A system with only PhD students has one obvious advantage: it is cheaper. In the Netherlands, however, we pride ourselves on the fact that we uphold certain minimum standards and labor conditions, such as a salary and pension rights in accordance with the collective labor agreement.  In other sectors we would find it absurd to devalue this system, but in academia this is proposed as a way to create more output.

As a result, PhD students at Groningen enjoy a shady and unequal legal status. Moreover, they cannot properly defend themselves because students are not represented by labor unions. Abusive practices can go unnoticed because individual PhD students are in a weak position, in particular because of the unequal relationship with PhD supervisors.

Race to the bottom

Wieling argues that we should pay PhD students less, because this way the costs ‘would match the government’s compensation’. This is the world on its head. If there is a need for more PhD research this has to be paid for by the community at large, not by a small and vulnerable group. If increased government funding is lacking, universities do not have to accommodate the demand for more research.

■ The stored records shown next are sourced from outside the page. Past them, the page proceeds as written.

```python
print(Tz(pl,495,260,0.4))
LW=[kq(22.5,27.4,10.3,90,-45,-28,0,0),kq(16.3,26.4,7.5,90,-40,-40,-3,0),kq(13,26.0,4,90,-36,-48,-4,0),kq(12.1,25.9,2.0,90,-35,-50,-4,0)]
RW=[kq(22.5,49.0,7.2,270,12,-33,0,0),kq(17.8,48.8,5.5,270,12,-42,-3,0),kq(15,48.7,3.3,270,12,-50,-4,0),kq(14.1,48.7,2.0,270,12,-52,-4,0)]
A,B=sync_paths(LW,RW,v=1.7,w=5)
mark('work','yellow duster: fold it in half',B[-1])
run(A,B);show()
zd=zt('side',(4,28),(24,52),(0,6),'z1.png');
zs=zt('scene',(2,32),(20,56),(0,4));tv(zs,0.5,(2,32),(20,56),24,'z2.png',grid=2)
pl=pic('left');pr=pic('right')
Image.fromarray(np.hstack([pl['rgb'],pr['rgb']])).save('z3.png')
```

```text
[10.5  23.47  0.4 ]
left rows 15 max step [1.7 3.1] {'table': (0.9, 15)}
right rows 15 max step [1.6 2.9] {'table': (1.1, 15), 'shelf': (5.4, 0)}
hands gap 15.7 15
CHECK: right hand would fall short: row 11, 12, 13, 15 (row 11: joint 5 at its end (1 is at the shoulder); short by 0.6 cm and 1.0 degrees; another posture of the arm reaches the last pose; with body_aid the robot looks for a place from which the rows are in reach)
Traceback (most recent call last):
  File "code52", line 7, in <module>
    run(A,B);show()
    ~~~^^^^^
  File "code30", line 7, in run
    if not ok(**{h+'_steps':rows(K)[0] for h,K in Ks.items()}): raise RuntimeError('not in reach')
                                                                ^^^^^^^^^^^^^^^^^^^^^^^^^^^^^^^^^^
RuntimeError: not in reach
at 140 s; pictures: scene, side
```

After all, that would lead to a race to the bottom in which the responsible party (the government) can simply lean back and PhD candidates are presented with the bill. Furthermore, under the current financial model a nation-wide increase in PhD dissertations leads to a decrease in government funding per dissertation. When universities continue to produce more and more PhD dissertations, the government contribution per PhD trajectory will further decline.

Answer

In case of scarcity there are always people willing to work under bad labor conditions. Because of this dependent position, one cannot leave it up to an individual worker to decide on whether he accepts a degraded legal position. Hence the answer to Wieling’s unapt question is: rather fewer PhD trajectories with fair labor conditions, than more unprotected, underpaid PhD candidates.

Anne de Vries is Chair of the PhD candidate Network of the Netherlands (PNN), Marten van der Meulen is Vice-chair.